Downstairs they accepted refreshments and sat in silence.
‘There’s nothing we can do to help her,’ the doctor said quietly. ‘All we can do is keep her calm and clean – and as you can see, sometimes we can’t even do that. We do try to do her hair, but she throws such a fit of hysterics if we try to touch it that we merely wash it every week or two. I don’t know why she’s obsessed by hair. She seems afraid we’ll cut it all off. But with your permission, we shall cut it much shorter. It’ll be easier to keep her clean.’
‘Do whatever you think best. She looked very thin.’
‘As I wrote to you, she won’t eat.’ He hesitated. ‘We can force a little food into her, but not enough to maintain life in the long-term. I wanted you to see how she is. I pride myself on offering the most modern and humane treatment available to these poor creatures, but some of them ... Well, medical science knows of no way to help people like her.’
On the way back, Featherworth said suddenly, ‘It’ll be a mercy if she dies.’
Gerald Rainey nodded. He felt the sight of Isabel with that madness in her eyes would stay with him for a long time. ‘I’ll pray for her soul. Let me know if you hear any news.’
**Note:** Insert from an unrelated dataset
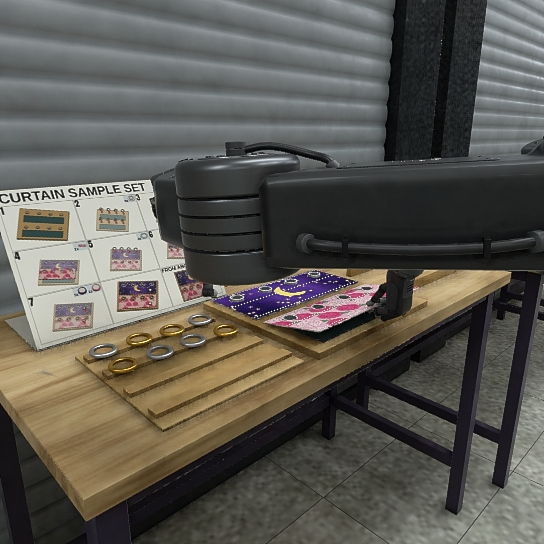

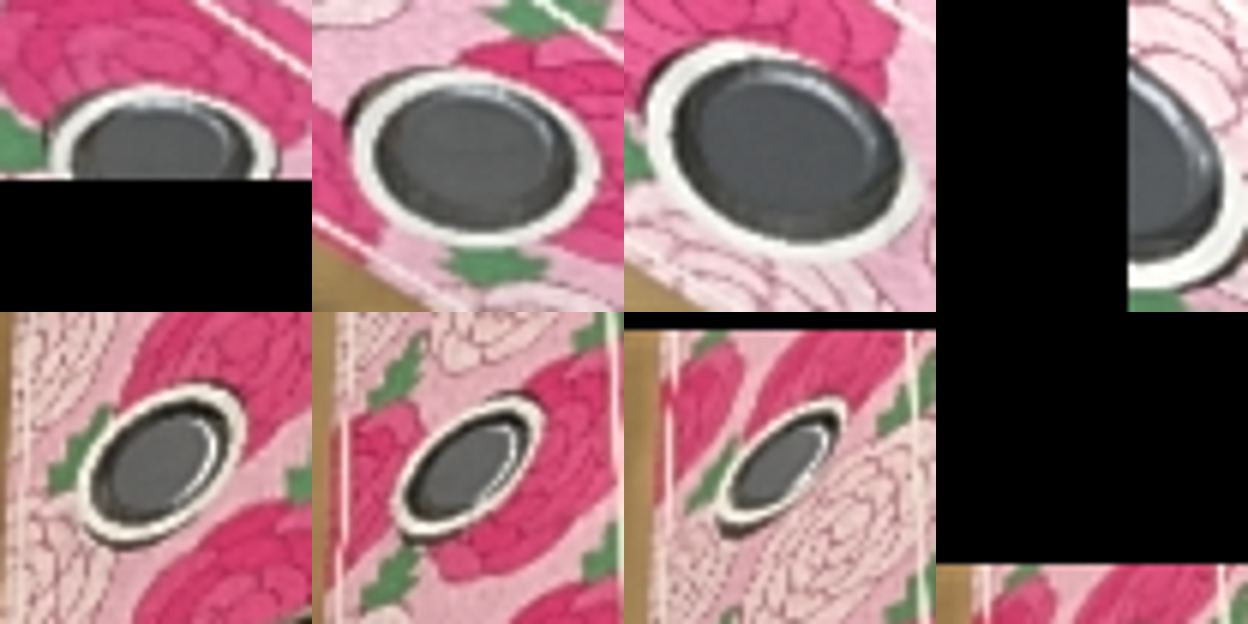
As the carriage rolled through the countryside, the lawyer said suddenly, ‘What do you think of Harry Prebble, the fellow managing the shop?’
‘I don’t know him. He’s not a member of my congregation.’
‘There’s something I don’t quite like about him. I can’t work out what, because he’s always very civil, and he seems to be making a fair enough job of running the shop. Oh, I’m probably just imagining things. Think no more of it.’
But Gerald told his wife and she said the same thing.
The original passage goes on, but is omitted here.